韓国がハリス大使を過度に批判した件について、米国の専門家らが一斉に韓国の態度を批判している。文在寅政権が北朝鮮政策に失敗しているのを棚に上げ、ハリス大使を批判の対象として利用しているとまで言われてしまった。このような態度は幼稚に見えるだけだと付け加えられた。韓国に対する不信感がますます高まったものと思われる。
韓国与党・政府・青瓦台のハリス大使たたきに米国務省「我々は彼を信頼」
1/20(月) 10:40配信 朝鮮日報日本語版
「トランプ大統領の意向に沿って職務遂行」
米国務省のモルガン・オルタガス報道官が17日(現地時間)、ハリー・ハリス駐韓米国大使=写真=について「広く信頼している」と述べた。
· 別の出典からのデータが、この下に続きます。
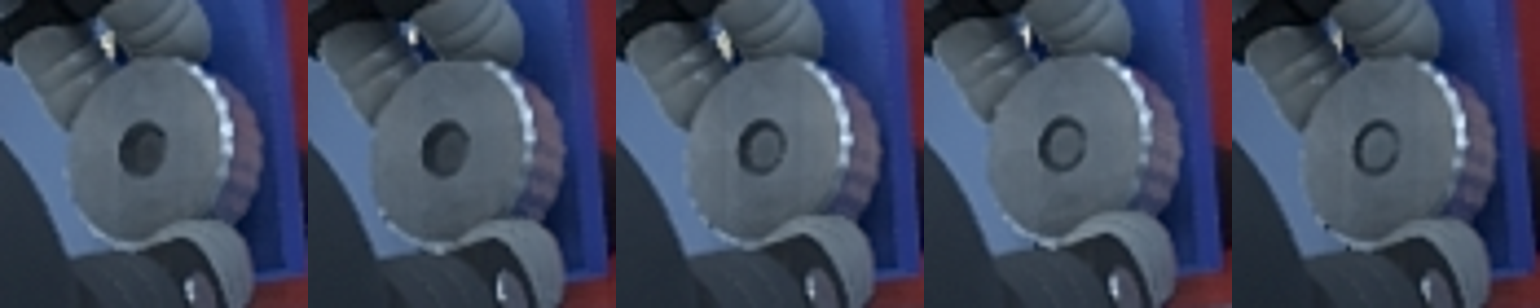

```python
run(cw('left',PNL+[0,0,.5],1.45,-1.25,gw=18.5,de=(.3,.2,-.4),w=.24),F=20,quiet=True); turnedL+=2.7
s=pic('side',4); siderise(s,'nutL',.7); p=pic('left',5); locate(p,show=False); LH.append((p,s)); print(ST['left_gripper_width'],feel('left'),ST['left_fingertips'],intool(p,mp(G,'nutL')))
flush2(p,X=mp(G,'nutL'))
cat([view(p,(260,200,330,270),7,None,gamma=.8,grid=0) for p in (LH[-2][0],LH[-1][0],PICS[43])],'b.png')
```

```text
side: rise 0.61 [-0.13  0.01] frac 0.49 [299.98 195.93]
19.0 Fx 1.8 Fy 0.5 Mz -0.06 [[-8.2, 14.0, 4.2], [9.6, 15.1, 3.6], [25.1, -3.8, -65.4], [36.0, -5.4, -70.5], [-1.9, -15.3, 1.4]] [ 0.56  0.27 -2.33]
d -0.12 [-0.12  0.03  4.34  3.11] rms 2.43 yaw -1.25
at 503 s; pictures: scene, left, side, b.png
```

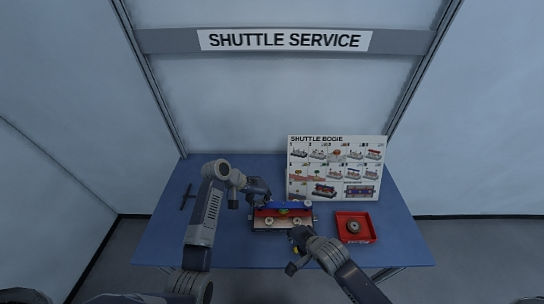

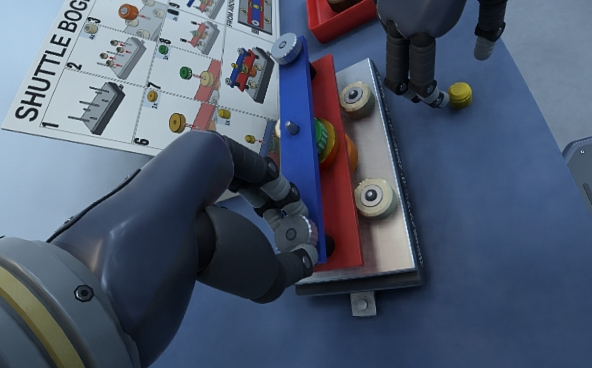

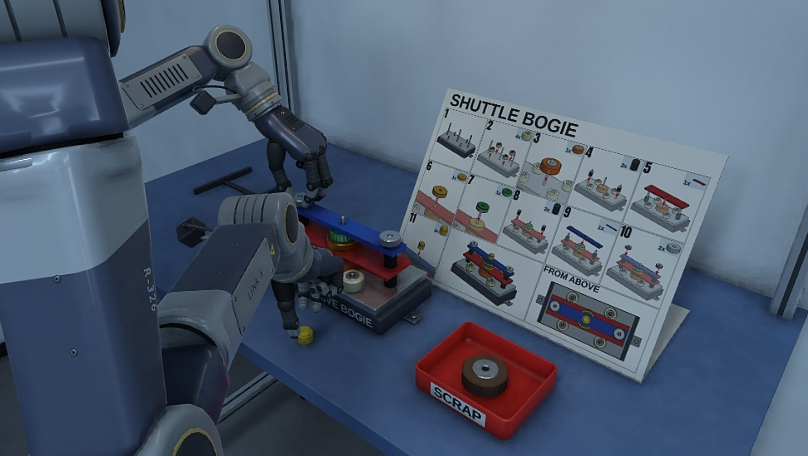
これは、文在寅(ムン・ジェイン)大統領が推進する南北協力事業に対して、ハリス大使が「米国と協議しなければならない」と待ったをかけたことについて、韓国与党関係者が「朝鮮総督か」などと非難したため、米国務省報道官が自ら援護に出たものだ。
オルタガス報道官は同日、米政府系放送ボイス・オブ・アメリカ(VOA)のインタビューで、ハリス大使の問題に関し、「米国政府は依然としてハリス大使を信頼しており、米国と韓国は北朝鮮問題での協力を続けていくだろう」「ハリス大使はドナルド・トランプ大統領の意向に沿って職務を遂行しており、マイク・ポンペオ国務長官はハリス大使を広く信頼している」と述べた。「トランプ大統領の意向」に言及してハリス大使の見解が米国政府の考えと異なるものではないことを強調したものだ。
また、「ほかの国の主権を尊重することは、トランプ大統領とポンペオ長官にとって非常に重要なことだ」「韓国は南北関係改善推進と関連して最高の意思決定をするものと考えている」と語った。また、「今回のように非常に重要で敏感なことについて、(韓米は)引き続き協力していく」とも言った。これは、今後の個別観光など南北協力事業の推進において米国との協議を強調したものと思われる。
米国の専門家らも、韓国与党・政府・官庁によるハリス大使への攻撃に懸念を示した。シンクタンク「民主主義防衛財団」のデビッド・マックスウェル上級研究員は、本紙の取材に「北朝鮮を効果的に扱うことができずに挫折した一部の文在寅政権関係者は、北朝鮮の金正恩(キム・ジョンウン)朝鮮労働党委員長を非難せずに、ハリス大使を(非難を一身に浴びる)避雷針として利用しているようだ。ハリス大使の発言に対して主権問題に言及することは、韓国の政治家たちを幼稚に見せるだけだ」と言った。ワシントンの対北朝鮮融和派である米海軍研究所ケン・ゴース局長も「私はハリス大使の熱烈なファンではないが、今回は(韓国の反応が)明らかに行き過ぎだ」と述べた。